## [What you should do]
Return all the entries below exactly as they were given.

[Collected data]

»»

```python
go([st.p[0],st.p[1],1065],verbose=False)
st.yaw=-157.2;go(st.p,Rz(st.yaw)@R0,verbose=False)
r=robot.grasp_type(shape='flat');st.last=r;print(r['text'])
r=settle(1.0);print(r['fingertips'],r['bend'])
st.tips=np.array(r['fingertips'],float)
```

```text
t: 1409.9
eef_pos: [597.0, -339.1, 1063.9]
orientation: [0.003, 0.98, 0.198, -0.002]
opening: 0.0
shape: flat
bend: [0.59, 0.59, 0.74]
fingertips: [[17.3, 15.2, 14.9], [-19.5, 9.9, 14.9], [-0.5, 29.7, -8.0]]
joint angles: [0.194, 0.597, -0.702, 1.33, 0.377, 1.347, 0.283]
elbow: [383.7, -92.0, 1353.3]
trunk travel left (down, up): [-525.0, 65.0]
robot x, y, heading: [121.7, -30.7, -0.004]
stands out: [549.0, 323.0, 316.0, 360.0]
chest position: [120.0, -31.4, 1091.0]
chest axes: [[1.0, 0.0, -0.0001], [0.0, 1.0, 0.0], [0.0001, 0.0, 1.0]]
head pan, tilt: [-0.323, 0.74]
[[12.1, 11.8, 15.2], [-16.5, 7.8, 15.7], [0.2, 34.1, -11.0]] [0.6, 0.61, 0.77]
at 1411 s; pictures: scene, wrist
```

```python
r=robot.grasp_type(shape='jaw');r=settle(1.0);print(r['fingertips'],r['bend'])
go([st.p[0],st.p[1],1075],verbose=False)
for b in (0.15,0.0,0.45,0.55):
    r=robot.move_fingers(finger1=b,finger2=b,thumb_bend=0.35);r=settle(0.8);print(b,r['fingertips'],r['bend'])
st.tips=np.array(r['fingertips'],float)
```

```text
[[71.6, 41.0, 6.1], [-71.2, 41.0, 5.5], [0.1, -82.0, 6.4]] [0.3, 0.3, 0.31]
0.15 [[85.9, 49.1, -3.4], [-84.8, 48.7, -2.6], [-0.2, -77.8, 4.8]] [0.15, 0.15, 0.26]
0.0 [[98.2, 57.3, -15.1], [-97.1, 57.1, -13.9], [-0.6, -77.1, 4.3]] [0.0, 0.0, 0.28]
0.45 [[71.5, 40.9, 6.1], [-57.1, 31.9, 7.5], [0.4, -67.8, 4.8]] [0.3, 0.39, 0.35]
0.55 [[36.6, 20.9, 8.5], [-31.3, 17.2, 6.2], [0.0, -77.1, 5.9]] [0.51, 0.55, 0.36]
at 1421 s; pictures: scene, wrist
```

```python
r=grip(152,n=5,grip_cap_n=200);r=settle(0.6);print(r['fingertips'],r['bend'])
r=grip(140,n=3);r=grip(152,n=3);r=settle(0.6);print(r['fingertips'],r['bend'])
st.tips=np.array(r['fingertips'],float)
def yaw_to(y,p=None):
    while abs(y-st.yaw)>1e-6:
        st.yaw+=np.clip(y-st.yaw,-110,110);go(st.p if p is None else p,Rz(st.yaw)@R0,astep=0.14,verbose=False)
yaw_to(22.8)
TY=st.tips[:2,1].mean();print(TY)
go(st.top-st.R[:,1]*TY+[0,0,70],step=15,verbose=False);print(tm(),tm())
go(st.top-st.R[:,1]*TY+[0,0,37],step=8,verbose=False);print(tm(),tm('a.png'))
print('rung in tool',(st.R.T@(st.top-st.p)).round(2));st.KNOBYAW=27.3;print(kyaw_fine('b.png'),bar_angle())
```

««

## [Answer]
```python
go([st.p[0],st.p[1],1065],verbose=False)
st.yaw=-157.2;go(st.p,Rz(st.yaw)@R0,verbose=False)
r=robot.grasp_type(shape='flat');st.last=r;print(r['text'])
r=settle(1.0);print(r['fingertips'],r['bend'])
st.tips=np.array(r['fingertips'],float)
```

```text
t: 1409.9
eef_pos: [597.0, -339.1, 1063.9]
orientation: [0.003, 0.98, 0.198, -0.002]
opening: 0.0
shape: flat
bend: [0.59, 0.59, 0.74]
fingertips: [[17.3, 15.2, 14.9], [-19.5, 9.9, 14.9], [-0.5, 29.7, -8.0]]
joint angles: [0.194, 0.597, -0.702, 1.33, 0.377, 1.347, 0.283]
elbow: [383.7, -92.0, 1353.3]
trunk travel left (down, up): [-525.0, 65.0]
robot x, y, heading: [121.7, -30.7, -0.004]
stands out: [549.0, 323.0, 316.0, 360.0]
chest position: [120.0, -31.4, 1091.0]
chest axes: [[1.0, 0.0, -0.0001], [0.0, 1.0, 0.0], [0.0001, 0.0, 1.0]]
head pan, tilt: [-0.323, 0.74]
[[12.1, 11.8, 15.2], [-16.5, 7.8, 15.7], [0.2, 34.1, -11.0]] [0.6, 0.61, 0.77]
at 1411 s; pictures: scene, wrist
```

```python
r=robot.grasp_type(shape='jaw');r=settle(1.0);print(r['fingertips'],r['bend'])
go([st.p[0],st.p[1],1075],verbose=False)
for b in (0.15,0.0,0.45,0.55):
    r=robot.move_fingers(finger1=b,finger2=b,thumb_bend=0.35);r=settle(0.8);print(b,r['fingertips'],r['bend'])
st.tips=np.array(r['fingertips'],float)
```

```text
[[71.6, 41.0, 6.1], [-71.2, 41.0, 5.5], [0.1, -82.0, 6.4]] [0.3, 0.3, 0.31]
0.15 [[85.9, 49.1, -3.4], [-84.8, 48.7, -2.6], [-0.2, -77.8, 4.8]] [0.15, 0.15, 0.26]
0.0 [[98.2, 57.3, -15.1], [-97.1, 57.1, -13.9], [-0.6, -77.1, 4.3]] [0.0, 0.0, 0.28]
0.45 [[71.5, 40.9, 6.1], [-57.1, 31.9, 7.5], [0.4, -67.8, 4.8]] [0.3, 0.39, 0.35]
0.55 [[36.6, 20.9, 8.5], [-31.3, 17.2, 6.2], [0.0, -77.1, 5.9]] [0.51, 0.55, 0.36]
at 1421 s; pictures: scene, wrist
```

```python
r=grip(152,n=5,grip_cap_n=200);r=settle(0.6);print(r['fingertips'],r['bend'])
r=grip(140,n=3);r=grip(152,n=3);r=settle(0.6);print(r['fingertips'],r['bend'])
st.tips=np.array(r['fingertips'],float)
def yaw_to(y,p=None):
    while abs(y-st.yaw)>1e-6:
        st.yaw+=np.clip(y-st.yaw,-110,110);go(st.p if p is None else p,Rz(st.yaw)@R0,astep=0.14,verbose=False)
yaw_to(22.8)
TY=st.tips[:2,1].mean();print(TY)
go(st.top-st.R[:,1]*TY+[0,0,70],step=15,verbose=False);print(tm(),tm())
go(st.top-st.R[:,1]*TY+[0,0,37],step=8,verbose=False);print(tm(),tm('a.png'))
print('rung in tool',(st.R.T@(st.top-st.p)).round(2));st.KNOBYAW=27.3;print(kyaw_fine('b.png'),bar_angle())
```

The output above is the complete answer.